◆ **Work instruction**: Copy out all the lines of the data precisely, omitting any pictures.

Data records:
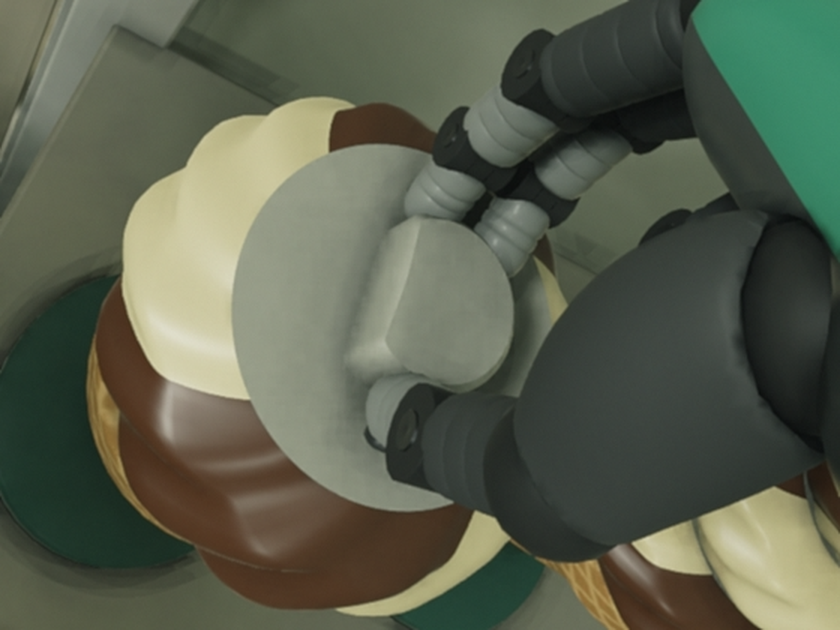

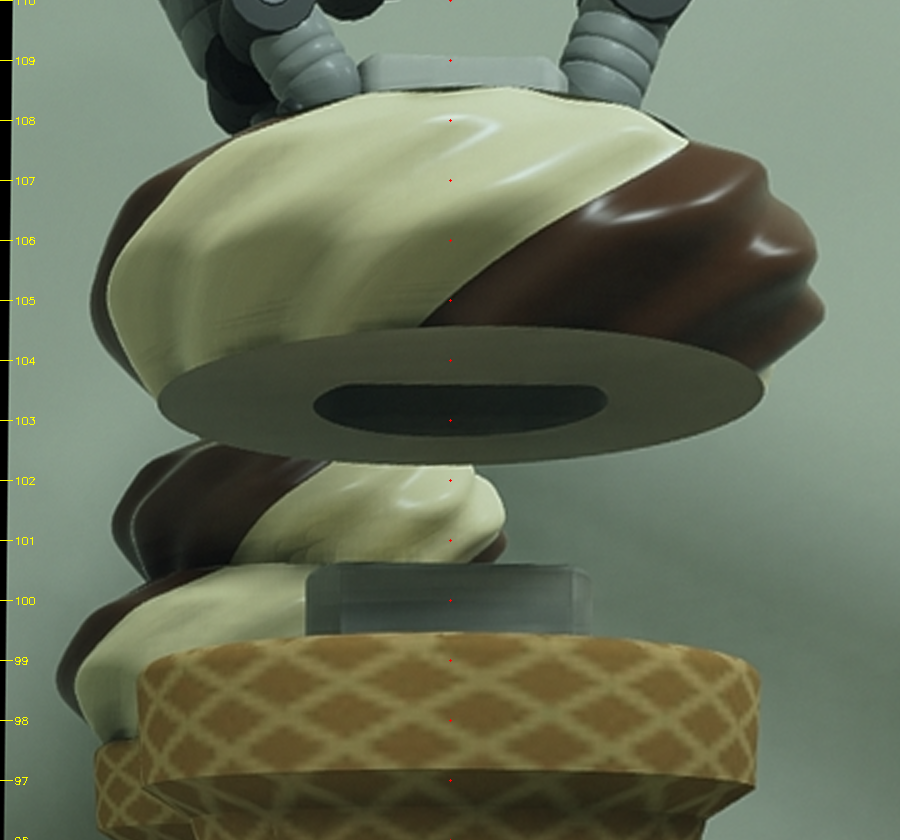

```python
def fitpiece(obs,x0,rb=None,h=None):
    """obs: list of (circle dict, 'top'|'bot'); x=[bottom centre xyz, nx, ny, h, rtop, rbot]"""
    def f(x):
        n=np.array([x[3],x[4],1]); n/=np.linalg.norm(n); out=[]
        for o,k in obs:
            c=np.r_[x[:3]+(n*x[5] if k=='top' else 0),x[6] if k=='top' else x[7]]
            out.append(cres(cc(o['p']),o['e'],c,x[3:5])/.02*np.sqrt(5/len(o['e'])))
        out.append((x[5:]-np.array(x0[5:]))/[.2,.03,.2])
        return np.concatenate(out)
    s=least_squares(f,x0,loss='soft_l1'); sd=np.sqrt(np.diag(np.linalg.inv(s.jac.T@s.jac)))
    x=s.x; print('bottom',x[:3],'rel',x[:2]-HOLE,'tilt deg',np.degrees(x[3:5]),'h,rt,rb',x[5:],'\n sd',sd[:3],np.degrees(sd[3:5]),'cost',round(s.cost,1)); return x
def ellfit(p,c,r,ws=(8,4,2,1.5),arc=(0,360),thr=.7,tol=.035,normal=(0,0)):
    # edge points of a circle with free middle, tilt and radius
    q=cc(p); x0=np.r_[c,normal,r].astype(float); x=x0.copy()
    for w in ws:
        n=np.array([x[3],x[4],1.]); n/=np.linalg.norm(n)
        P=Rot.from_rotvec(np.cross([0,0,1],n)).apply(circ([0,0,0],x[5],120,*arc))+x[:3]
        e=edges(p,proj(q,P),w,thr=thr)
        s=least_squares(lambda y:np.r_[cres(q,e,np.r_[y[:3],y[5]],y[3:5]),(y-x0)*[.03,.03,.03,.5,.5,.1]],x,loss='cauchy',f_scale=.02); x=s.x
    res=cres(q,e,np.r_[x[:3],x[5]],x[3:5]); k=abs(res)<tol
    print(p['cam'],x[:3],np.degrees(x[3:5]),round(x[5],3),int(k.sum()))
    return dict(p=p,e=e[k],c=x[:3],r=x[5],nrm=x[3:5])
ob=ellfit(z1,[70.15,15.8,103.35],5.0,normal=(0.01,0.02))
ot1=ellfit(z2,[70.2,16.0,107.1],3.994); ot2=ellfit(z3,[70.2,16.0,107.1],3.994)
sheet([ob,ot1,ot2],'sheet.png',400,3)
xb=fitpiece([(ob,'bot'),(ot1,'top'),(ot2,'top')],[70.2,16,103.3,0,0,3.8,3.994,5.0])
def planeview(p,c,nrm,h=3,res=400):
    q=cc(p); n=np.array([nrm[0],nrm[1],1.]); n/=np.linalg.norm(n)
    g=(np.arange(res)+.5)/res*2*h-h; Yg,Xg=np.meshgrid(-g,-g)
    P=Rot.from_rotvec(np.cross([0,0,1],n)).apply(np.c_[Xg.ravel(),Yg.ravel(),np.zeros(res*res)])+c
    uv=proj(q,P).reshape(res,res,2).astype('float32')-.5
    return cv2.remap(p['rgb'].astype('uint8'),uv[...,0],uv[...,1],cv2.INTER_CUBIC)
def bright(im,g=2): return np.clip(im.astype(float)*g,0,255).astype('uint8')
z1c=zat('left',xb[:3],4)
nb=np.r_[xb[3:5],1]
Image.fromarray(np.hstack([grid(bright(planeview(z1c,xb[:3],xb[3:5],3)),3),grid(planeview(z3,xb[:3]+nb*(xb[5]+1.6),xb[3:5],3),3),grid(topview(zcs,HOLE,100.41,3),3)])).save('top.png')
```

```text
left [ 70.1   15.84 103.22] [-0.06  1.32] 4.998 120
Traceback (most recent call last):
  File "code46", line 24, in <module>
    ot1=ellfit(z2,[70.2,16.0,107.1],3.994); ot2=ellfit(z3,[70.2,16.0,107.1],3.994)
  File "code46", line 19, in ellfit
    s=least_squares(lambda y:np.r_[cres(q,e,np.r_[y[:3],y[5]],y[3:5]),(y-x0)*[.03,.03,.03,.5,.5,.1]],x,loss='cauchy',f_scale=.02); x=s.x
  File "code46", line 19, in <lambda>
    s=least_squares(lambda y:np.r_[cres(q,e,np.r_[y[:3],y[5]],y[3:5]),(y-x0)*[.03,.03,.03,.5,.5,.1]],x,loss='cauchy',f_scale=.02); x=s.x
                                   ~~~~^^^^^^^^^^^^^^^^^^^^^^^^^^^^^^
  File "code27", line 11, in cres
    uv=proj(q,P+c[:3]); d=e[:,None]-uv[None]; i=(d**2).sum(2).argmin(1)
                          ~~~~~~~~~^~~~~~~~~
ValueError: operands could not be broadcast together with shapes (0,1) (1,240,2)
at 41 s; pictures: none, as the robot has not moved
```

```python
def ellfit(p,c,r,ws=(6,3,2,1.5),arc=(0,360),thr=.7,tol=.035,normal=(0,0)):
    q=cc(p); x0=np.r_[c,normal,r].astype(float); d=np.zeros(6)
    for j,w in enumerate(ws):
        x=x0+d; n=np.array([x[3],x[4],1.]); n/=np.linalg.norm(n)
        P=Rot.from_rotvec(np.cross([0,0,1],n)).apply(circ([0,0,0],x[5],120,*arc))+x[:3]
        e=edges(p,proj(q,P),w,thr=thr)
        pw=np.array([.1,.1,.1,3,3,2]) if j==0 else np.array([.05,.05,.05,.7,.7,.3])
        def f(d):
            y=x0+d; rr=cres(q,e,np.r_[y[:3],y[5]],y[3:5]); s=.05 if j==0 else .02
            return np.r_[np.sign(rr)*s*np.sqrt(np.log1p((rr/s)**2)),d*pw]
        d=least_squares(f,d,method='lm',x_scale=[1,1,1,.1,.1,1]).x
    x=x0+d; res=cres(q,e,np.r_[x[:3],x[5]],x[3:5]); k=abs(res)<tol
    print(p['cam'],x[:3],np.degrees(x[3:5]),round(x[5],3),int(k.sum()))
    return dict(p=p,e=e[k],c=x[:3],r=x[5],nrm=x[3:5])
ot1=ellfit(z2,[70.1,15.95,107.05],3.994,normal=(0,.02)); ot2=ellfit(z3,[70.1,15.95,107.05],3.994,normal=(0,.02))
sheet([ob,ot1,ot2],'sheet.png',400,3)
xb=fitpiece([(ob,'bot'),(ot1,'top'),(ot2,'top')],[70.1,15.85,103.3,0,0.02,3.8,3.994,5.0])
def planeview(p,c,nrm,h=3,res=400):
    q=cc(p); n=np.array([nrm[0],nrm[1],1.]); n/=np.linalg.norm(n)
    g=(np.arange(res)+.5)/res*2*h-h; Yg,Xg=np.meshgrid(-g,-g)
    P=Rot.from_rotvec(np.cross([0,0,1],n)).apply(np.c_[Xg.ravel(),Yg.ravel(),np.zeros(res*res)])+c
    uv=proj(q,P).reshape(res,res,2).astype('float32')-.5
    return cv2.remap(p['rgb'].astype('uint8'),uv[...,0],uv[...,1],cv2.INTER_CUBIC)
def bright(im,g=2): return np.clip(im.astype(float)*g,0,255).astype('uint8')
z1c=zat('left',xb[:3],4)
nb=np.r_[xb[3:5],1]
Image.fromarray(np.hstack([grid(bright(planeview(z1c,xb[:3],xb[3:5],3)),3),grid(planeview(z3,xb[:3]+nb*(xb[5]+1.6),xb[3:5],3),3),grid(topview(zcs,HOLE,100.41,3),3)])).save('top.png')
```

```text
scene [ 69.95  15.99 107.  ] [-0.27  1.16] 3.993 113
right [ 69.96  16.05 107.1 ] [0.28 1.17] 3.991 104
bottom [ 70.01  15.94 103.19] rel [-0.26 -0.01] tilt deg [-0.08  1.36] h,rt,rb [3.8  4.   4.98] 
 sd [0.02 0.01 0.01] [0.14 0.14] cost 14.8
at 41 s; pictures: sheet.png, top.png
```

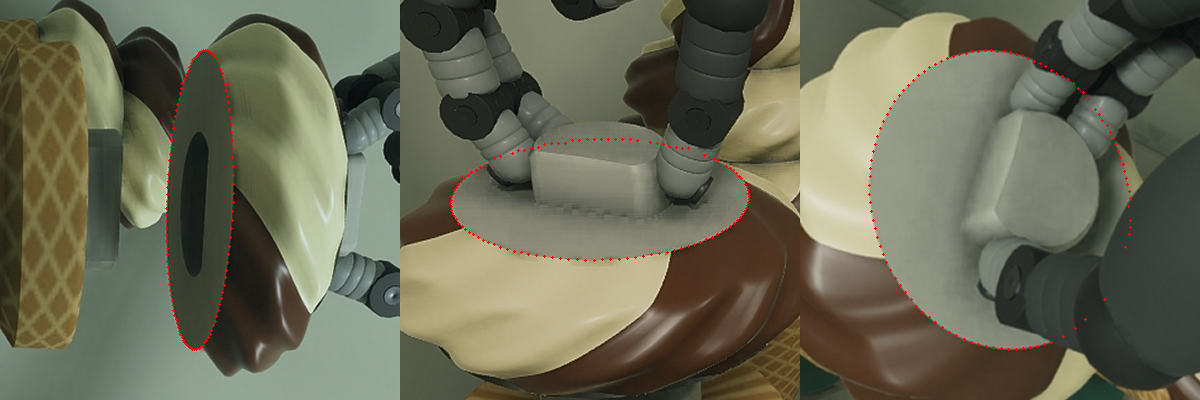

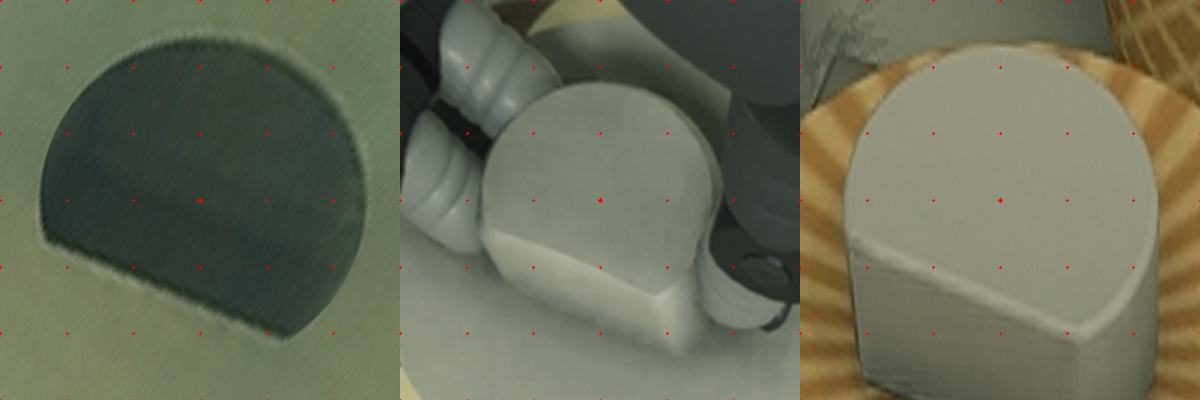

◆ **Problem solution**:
```python
def fitpiece(obs,x0,rb=None,h=None):
    """obs: list of (circle dict, 'top'|'bot'); x=[bottom centre xyz, nx, ny, h, rtop, rbot]"""
    def f(x):
        n=np.array([x[3],x[4],1]); n/=np.linalg.norm(n); out=[]
        for o,k in obs:
            c=np.r_[x[:3]+(n*x[5] if k=='top' else 0),x[6] if k=='top' else x[7]]
            out.append(cres(cc(o['p']),o['e'],c,x[3:5])/.02*np.sqrt(5/len(o['e'])))
        out.append((x[5:]-np.array(x0[5:]))/[.2,.03,.2])
        return np.concatenate(out)
    s=least_squares(f,x0,loss='soft_l1'); sd=np.sqrt(np.diag(np.linalg.inv(s.jac.T@s.jac)))
    x=s.x; print('bottom',x[:3],'rel',x[:2]-HOLE,'tilt deg',np.degrees(x[3:5]),'h,rt,rb',x[5:],'\n sd',sd[:3],np.degrees(sd[3:5]),'cost',round(s.cost,1)); return x
def ellfit(p,c,r,ws=(8,4,2,1.5),arc=(0,360),thr=.7,tol=.035,normal=(0,0)):
    # edge points of a circle with free middle, tilt and radius
    q=cc(p); x0=np.r_[c,normal,r].astype(float); x=x0.copy()
    for w in ws:
        n=np.array([x[3],x[4],1.]); n/=np.linalg.norm(n)
        P=Rot.from_rotvec(np.cross([0,0,1],n)).apply(circ([0,0,0],x[5],120,*arc))+x[:3]
        e=edges(p,proj(q,P),w,thr=thr)
        s=least_squares(lambda y:np.r_[cres(q,e,np.r_[y[:3],y[5]],y[3:5]),(y-x0)*[.03,.03,.03,.5,.5,.1]],x,loss='cauchy',f_scale=.02); x=s.x
    res=cres(q,e,np.r_[x[:3],x[5]],x[3:5]); k=abs(res)<tol
    print(p['cam'],x[:3],np.degrees(x[3:5]),round(x[5],3),int(k.sum()))
    return dict(p=p,e=e[k],c=x[:3],r=x[5],nrm=x[3:5])
ob=ellfit(z1,[70.15,15.8,103.35],5.0,normal=(0.01,0.02))
ot1=ellfit(z2,[70.2,16.0,107.1],3.994); ot2=ellfit(z3,[70.2,16.0,107.1],3.994)
sheet([ob,ot1,ot2],'sheet.png',400,3)
xb=fitpiece([(ob,'bot'),(ot1,'top'),(ot2,'top')],[70.2,16,103.3,0,0,3.8,3.994,5.0])
def planeview(p,c,nrm,h=3,res=400):
    q=cc(p); n=np.array([nrm[0],nrm[1],1.]); n/=np.linalg.norm(n)
    g=(np.arange(res)+.5)/res*2*h-h; Yg,Xg=np.meshgrid(-g,-g)
    P=Rot.from_rotvec(np.cross([0,0,1],n)).apply(np.c_[Xg.ravel(),Yg.ravel(),np.zeros(res*res)])+c
    uv=proj(q,P).reshape(res,res,2).astype('float32')-.5
    return cv2.remap(p['rgb'].astype('uint8'),uv[...,0],uv[...,1],cv2.INTER_CUBIC)
def bright(im,g=2): return np.clip(im.astype(float)*g,0,255).astype('uint8')
z1c=zat('left',xb[:3],4)
nb=np.r_[xb[3:5],1]
Image.fromarray(np.hstack([grid(bright(planeview(z1c,xb[:3],xb[3:5],3)),3),grid(planeview(z3,xb[:3]+nb*(xb[5]+1.6),xb[3:5],3),3),grid(topview(zcs,HOLE,100.41,3),3)])).save('top.png')
```

```text
left [ 70.1   15.84 103.22] [-0.06  1.32] 4.998 120
Traceback (most recent call last):
  File "code46", line 24, in <module>
    ot1=ellfit(z2,[70.2,16.0,107.1],3.994); ot2=ellfit(z3,[70.2,16.0,107.1],3.994)
  File "code46", line 19, in ellfit
    s=least_squares(lambda y:np.r_[cres(q,e,np.r_[y[:3],y[5]],y[3:5]),(y-x0)*[.03,.03,.03,.5,.5,.1]],x,loss='cauchy',f_scale=.02); x=s.x
  File "code46", line 19, in <lambda>
    s=least_squares(lambda y:np.r_[cres(q,e,np.r_[y[:3],y[5]],y[3:5]),(y-x0)*[.03,.03,.03,.5,.5,.1]],x,loss='cauchy',f_scale=.02); x=s.x
                                   ~~~~^^^^^^^^^^^^^^^^^^^^^^^^^^^^^^
  File "code27", line 11, in cres
    uv=proj(q,P+c[:3]); d=e[:,None]-uv[None]; i=(d**2).sum(2).argmin(1)
                          ~~~~~~~~~^~~~~~~~~
ValueError: operands could not be broadcast together with shapes (0,1) (1,240,2)
at 41 s; pictures: none, as the robot has not moved
```

```python
def ellfit(p,c,r,ws=(6,3,2,1.5),arc=(0,360),thr=.7,tol=.035,normal=(0,0)):
    q=cc(p); x0=np.r_[c,normal,r].astype(float); d=np.zeros(6)
    for j,w in enumerate(ws):
        x=x0+d; n=np.array([x[3],x[4],1.]); n/=np.linalg.norm(n)
        P=Rot.from_rotvec(np.cross([0,0,1],n)).apply(circ([0,0,0],x[5],120,*arc))+x[:3]
        e=edges(p,proj(q,P),w,thr=thr)
        pw=np.array([.1,.1,.1,3,3,2]) if j==0 else np.array([.05,.05,.05,.7,.7,.3])
        def f(d):
            y=x0+d; rr=cres(q,e,np.r_[y[:3],y[5]],y[3:5]); s=.05 if j==0 else .02
            return np.r_[np.sign(rr)*s*np.sqrt(np.log1p((rr/s)**2)),d*pw]
        d=least_squares(f,d,method='lm',x_scale=[1,1,1,.1,.1,1]).x
    x=x0+d; res=cres(q,e,np.r_[x[:3],x[5]],x[3:5]); k=abs(res)<tol
    print(p['cam'],x[:3],np.degrees(x[3:5]),round(x[5],3),int(k.sum()))
    return dict(p=p,e=e[k],c=x[:3],r=x[5],nrm=x[3:5])
ot1=ellfit(z2,[70.1,15.95,107.05],3.994,normal=(0,.02)); ot2=ellfit(z3,[70.1,15.95,107.05],3.994,normal=(0,.02))
sheet([ob,ot1,ot2],'sheet.png',400,3)
xb=fitpiece([(ob,'bot'),(ot1,'top'),(ot2,'top')],[70.1,15.85,103.3,0,0.02,3.8,3.994,5.0])
def planeview(p,c,nrm,h=3,res=400):
    q=cc(p); n=np.array([nrm[0],nrm[1],1.]); n/=np.linalg.norm(n)
    g=(np.arange(res)+.5)/res*2*h-h; Yg,Xg=np.meshgrid(-g,-g)
    P=Rot.from_rotvec(np.cross([0,0,1],n)).apply(np.c_[Xg.ravel(),Yg.ravel(),np.zeros(res*res)])+c
    uv=proj(q,P).reshape(res,res,2).astype('float32')-.5
    return cv2.remap(p['rgb'].astype('uint8'),uv[...,0],uv[...,1],cv2.INTER_CUBIC)
def bright(im,g=2): return np.clip(im.astype(float)*g,0,255).astype('uint8')
z1c=zat('left',xb[:3],4)
nb=np.r_[xb[3:5],1]
Image.fromarray(np.hstack([grid(bright(planeview(z1c,xb[:3],xb[3:5],3)),3),grid(planeview(z3,xb[:3]+nb*(xb[5]+1.6),xb[3:5],3),3),grid(topview(zcs,HOLE,100.41,3),3)])).save('top.png')
```

```text
scene [ 69.95  15.99 107.  ] [-0.27  1.16] 3.993 113
right [ 69.96  16.05 107.1 ] [0.28 1.17] 3.991 104
bottom [ 70.01  15.94 103.19] rel [-0.26 -0.01] tilt deg [-0.08  1.36] h,rt,rb [3.8  4.   4.98] 
 sd [0.02 0.01 0.01] [0.14 0.14] cost 14.8
at 41 s; pictures: sheet.png, top.png
```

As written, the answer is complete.